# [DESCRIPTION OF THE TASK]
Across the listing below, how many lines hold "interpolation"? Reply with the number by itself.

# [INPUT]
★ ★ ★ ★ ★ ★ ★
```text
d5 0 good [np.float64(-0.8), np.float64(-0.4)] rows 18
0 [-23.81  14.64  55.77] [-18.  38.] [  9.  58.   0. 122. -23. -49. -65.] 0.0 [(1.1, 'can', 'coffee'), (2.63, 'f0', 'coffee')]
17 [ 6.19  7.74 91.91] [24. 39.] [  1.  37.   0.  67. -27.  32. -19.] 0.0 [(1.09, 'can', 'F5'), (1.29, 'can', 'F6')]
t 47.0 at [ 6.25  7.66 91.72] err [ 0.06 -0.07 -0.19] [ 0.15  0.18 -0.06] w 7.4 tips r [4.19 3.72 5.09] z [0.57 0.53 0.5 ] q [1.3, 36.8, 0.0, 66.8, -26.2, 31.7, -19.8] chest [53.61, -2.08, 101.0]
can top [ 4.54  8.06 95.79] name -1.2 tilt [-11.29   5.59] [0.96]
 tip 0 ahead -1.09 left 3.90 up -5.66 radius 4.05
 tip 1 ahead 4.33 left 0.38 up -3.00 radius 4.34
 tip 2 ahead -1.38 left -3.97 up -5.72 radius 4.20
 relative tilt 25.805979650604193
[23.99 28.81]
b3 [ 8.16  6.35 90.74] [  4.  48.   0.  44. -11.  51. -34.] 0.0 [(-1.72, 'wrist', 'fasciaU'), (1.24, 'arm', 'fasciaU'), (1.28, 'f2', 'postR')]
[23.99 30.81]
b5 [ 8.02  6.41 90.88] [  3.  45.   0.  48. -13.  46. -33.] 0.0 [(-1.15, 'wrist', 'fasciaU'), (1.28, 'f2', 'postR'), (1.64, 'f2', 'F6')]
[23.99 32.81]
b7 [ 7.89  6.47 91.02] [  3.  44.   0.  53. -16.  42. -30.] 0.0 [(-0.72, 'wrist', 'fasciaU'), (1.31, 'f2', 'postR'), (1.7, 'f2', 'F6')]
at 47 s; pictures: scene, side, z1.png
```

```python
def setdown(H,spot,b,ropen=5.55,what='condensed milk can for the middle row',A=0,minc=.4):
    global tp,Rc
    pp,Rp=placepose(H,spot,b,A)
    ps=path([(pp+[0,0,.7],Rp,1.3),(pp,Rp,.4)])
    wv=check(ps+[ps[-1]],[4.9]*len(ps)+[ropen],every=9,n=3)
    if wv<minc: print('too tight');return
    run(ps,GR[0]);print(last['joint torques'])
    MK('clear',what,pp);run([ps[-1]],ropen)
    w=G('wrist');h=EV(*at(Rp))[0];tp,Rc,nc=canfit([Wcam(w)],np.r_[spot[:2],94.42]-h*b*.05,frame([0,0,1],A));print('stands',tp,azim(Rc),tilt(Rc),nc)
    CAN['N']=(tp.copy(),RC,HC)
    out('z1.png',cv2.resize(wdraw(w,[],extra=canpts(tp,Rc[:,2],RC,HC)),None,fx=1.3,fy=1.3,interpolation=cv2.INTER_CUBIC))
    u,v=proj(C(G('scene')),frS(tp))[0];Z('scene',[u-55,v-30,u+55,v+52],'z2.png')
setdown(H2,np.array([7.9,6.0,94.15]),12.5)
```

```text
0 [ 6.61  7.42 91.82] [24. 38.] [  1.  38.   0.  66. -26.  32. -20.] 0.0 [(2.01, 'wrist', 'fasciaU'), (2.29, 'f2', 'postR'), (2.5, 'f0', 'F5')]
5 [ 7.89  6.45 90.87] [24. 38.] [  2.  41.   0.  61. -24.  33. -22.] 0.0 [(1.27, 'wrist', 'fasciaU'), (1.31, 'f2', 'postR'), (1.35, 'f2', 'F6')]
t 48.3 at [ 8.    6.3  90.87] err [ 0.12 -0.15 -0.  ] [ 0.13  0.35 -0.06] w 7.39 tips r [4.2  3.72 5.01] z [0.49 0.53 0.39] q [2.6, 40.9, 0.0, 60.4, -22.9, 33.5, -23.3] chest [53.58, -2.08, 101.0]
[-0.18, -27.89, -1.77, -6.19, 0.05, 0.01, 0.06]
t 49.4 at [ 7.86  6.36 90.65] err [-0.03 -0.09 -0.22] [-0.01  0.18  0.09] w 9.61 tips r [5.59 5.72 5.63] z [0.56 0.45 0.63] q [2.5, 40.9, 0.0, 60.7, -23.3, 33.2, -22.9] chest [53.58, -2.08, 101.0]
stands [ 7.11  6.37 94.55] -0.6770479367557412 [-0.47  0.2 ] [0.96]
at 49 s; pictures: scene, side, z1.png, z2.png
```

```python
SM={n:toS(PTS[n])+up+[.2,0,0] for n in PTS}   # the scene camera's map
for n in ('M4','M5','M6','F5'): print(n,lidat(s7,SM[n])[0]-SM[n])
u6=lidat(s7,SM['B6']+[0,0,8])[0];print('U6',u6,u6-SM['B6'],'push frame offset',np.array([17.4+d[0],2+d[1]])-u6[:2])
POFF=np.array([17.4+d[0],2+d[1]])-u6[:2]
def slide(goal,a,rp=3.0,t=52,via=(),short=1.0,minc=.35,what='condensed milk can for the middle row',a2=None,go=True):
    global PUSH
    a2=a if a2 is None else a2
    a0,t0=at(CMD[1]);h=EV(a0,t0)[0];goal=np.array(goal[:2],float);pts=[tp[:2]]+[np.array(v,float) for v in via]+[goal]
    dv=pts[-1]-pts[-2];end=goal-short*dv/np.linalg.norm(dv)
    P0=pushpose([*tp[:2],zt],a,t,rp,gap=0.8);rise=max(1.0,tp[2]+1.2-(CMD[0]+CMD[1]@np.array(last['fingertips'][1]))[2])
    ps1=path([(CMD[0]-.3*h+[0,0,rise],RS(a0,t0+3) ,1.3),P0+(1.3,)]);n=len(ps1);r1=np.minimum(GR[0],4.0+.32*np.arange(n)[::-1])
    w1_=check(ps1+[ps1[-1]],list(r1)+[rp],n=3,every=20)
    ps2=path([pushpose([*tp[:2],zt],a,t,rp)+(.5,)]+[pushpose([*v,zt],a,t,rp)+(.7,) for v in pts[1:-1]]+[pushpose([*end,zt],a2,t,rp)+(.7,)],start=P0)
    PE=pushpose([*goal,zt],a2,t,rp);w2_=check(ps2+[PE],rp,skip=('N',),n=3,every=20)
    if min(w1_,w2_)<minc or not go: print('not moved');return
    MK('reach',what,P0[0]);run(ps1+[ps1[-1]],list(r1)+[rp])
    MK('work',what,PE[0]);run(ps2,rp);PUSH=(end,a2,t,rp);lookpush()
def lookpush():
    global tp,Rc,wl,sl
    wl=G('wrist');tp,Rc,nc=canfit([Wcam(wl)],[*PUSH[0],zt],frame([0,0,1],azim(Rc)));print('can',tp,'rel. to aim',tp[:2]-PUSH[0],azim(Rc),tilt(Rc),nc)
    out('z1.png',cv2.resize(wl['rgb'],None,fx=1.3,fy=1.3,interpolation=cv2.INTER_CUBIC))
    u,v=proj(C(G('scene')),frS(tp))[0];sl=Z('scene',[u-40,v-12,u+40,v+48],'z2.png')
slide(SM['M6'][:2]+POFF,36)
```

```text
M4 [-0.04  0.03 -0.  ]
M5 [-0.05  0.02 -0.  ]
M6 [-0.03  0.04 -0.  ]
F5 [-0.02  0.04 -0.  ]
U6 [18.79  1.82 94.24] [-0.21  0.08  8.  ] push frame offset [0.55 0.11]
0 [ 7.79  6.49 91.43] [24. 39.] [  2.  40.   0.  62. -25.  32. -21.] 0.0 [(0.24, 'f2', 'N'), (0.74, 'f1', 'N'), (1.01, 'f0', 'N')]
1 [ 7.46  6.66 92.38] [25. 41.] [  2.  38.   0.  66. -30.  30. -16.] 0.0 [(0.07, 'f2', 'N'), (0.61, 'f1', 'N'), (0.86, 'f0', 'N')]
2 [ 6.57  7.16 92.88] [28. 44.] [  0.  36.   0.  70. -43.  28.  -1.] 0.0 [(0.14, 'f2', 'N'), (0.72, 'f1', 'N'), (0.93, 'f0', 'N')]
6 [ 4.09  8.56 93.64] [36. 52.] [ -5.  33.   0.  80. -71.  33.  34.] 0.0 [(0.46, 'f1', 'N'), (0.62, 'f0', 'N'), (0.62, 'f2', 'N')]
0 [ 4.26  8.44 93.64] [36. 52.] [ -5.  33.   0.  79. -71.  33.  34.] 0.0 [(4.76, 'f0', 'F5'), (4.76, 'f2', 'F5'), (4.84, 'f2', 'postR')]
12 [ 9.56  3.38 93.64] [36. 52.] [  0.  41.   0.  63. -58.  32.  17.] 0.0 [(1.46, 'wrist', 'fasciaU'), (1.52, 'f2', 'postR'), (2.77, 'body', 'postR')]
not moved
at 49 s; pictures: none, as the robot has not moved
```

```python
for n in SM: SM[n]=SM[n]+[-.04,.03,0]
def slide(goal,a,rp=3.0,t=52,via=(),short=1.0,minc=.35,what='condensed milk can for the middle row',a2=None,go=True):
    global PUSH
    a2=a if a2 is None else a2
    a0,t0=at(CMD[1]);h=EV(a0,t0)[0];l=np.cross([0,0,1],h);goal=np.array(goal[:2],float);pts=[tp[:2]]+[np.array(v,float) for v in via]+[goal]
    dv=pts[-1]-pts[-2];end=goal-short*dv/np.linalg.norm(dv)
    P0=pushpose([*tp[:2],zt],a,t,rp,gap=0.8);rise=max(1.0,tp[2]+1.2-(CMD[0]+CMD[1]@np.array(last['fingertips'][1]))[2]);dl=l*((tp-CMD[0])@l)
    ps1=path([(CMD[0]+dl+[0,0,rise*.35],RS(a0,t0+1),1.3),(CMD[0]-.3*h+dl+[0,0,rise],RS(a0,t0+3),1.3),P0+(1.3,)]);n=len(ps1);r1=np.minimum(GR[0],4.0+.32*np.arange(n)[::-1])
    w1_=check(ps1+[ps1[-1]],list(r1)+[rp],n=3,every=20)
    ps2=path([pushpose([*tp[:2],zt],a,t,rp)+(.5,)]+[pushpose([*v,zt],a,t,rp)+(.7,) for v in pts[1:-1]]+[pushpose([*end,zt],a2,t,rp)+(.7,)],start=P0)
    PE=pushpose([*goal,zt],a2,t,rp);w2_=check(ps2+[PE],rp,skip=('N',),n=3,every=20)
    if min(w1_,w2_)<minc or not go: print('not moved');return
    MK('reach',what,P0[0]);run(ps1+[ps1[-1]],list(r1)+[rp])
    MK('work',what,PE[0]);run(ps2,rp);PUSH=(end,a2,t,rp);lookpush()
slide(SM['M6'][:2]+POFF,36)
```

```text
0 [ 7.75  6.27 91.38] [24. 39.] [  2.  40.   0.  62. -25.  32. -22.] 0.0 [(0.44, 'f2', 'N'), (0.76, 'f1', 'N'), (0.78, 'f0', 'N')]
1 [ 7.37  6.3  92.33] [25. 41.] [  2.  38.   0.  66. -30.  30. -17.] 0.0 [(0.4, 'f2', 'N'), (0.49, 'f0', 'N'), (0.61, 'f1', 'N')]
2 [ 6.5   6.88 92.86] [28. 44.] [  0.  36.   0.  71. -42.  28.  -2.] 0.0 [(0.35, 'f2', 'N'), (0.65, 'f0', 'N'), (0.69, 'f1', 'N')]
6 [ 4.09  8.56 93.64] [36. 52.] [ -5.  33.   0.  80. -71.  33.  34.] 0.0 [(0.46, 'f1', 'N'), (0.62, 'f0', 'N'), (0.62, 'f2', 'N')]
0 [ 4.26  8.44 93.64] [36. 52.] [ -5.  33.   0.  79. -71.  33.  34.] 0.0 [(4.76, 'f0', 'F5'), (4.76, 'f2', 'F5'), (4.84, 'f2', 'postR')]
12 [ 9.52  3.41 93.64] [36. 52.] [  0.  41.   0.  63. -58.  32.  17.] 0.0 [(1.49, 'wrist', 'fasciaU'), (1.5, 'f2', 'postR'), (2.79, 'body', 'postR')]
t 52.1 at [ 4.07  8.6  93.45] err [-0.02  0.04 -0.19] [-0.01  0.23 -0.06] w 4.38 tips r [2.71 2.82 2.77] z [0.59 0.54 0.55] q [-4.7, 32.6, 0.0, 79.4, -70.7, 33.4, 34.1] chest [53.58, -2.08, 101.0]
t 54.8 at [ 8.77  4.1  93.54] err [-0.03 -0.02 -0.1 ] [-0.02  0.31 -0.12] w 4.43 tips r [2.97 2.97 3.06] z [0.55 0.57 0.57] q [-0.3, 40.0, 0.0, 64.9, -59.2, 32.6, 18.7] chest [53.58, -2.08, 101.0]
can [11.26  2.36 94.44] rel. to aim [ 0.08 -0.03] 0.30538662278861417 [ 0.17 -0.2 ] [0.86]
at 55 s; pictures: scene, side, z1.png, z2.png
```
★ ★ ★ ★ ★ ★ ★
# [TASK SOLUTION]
2